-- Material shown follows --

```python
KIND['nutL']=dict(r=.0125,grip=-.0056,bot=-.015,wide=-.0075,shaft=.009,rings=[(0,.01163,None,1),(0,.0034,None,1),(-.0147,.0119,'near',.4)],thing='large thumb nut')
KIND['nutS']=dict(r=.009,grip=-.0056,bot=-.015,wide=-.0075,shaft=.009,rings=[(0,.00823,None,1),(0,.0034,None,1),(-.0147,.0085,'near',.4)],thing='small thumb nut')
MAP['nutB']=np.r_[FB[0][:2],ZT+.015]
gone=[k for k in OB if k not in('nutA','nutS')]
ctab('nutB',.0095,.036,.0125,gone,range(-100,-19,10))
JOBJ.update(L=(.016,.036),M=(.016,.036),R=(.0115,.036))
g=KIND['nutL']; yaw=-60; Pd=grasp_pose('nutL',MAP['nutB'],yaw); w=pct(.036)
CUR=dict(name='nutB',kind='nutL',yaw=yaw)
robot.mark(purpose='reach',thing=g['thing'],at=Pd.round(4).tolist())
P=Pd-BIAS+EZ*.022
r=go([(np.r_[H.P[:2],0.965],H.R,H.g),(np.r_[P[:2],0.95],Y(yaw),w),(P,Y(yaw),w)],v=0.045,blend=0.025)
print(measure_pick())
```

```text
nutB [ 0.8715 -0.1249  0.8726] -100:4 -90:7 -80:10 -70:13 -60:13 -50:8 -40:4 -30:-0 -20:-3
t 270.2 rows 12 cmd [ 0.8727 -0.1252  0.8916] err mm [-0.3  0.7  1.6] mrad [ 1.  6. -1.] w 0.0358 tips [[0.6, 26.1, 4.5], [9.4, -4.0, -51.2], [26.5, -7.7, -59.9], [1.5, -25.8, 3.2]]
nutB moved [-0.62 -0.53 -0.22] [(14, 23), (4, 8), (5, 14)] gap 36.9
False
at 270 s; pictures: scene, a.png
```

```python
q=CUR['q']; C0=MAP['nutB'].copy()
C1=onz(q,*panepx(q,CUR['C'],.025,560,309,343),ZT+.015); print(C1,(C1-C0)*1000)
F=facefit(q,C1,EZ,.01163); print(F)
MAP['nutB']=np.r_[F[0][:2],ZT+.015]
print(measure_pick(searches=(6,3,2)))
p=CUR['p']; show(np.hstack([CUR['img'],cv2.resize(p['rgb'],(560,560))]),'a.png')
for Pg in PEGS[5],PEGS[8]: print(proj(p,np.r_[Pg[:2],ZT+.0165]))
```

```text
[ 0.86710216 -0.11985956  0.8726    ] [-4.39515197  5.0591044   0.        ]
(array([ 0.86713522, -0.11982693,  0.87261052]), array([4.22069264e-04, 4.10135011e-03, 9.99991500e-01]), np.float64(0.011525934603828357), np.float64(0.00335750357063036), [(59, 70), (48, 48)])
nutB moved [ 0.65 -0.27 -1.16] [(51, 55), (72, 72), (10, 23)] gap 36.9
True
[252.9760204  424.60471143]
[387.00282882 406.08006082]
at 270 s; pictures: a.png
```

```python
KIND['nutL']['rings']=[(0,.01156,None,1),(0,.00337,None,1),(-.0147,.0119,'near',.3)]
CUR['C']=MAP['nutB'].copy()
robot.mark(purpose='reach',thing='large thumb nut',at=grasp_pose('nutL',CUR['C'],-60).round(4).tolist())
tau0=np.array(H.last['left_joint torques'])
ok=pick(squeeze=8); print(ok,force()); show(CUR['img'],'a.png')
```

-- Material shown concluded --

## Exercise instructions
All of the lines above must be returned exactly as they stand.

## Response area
```python
KIND['nutL']=dict(r=.0125,grip=-.0056,bot=-.015,wide=-.0075,shaft=.009,rings=[(0,.01163,None,1),(0,.0034,None,1),(-.0147,.0119,'near',.4)],thing='large thumb nut')
KIND['nutS']=dict(r=.009,grip=-.0056,bot=-.015,wide=-.0075,shaft=.009,rings=[(0,.00823,None,1),(0,.0034,None,1),(-.0147,.0085,'near',.4)],thing='small thumb nut')
MAP['nutB']=np.r_[FB[0][:2],ZT+.015]
gone=[k for k in OB if k not in('nutA','nutS')]
ctab('nutB',.0095,.036,.0125,gone,range(-100,-19,10))
JOBJ.update(L=(.016,.036),M=(.016,.036),R=(.0115,.036))
g=KIND['nutL']; yaw=-60; Pd=grasp_pose('nutL',MAP['nutB'],yaw); w=pct(.036)
CUR=dict(name='nutB',kind='nutL',yaw=yaw)
robot.mark(purpose='reach',thing=g['thing'],at=Pd.round(4).tolist())
P=Pd-BIAS+EZ*.022
r=go([(np.r_[H.P[:2],0.965],H.R,H.g),(np.r_[P[:2],0.95],Y(yaw),w),(P,Y(yaw),w)],v=0.045,blend=0.025)
print(measure_pick())
```

```text
nutB [ 0.8715 -0.1249  0.8726] -100:4 -90:7 -80:10 -70:13 -60:13 -50:8 -40:4 -30:-0 -20:-3
t 270.2 rows 12 cmd [ 0.8727 -0.1252  0.8916] err mm [-0.3  0.7  1.6] mrad [ 1.  6. -1.] w 0.0358 tips [[0.6, 26.1, 4.5], [9.4, -4.0, -51.2], [26.5, -7.7, -59.9], [1.5, -25.8, 3.2]]
nutB moved [-0.62 -0.53 -0.22] [(14, 23), (4, 8), (5, 14)] gap 36.9
False
at 270 s; pictures: scene, a.png
```

```python
q=CUR['q']; C0=MAP['nutB'].copy()
C1=onz(q,*panepx(q,CUR['C'],.025,560,309,343),ZT+.015); print(C1,(C1-C0)*1000)
F=facefit(q,C1,EZ,.01163); print(F)
MAP['nutB']=np.r_[F[0][:2],ZT+.015]
print(measure_pick(searches=(6,3,2)))
p=CUR['p']; show(np.hstack([CUR['img'],cv2.resize(p['rgb'],(560,560))]),'a.png')
for Pg in PEGS[5],PEGS[8]: print(proj(p,np.r_[Pg[:2],ZT+.0165]))
```

```text
[ 0.86710216 -0.11985956  0.8726    ] [-4.39515197  5.0591044   0.        ]
(array([ 0.86713522, -0.11982693,  0.87261052]), array([4.22069264e-04, 4.10135011e-03, 9.99991500e-01]), np.float64(0.011525934603828357), np.float64(0.00335750357063036), [(59, 70), (48, 48)])
nutB moved [ 0.65 -0.27 -1.16] [(51, 55), (72, 72), (10, 23)] gap 36.9
True
[252.9760204  424.60471143]
[387.00282882 406.08006082]
at 270 s; pictures: a.png
```

```python
KIND['nutL']['rings']=[(0,.01156,None,1),(0,.00337,None,1),(-.0147,.0119,'near',.3)]
CUR['C']=MAP['nutB'].copy()
robot.mark(purpose='reach',thing='large thumb nut',at=grasp_pose('nutL',CUR['C'],-60).round(4).tolist())
tau0=np.array(H.last['left_joint torques'])
ok=pick(squeeze=8); print(ok,force()); show(CUR['img'],'a.png')
```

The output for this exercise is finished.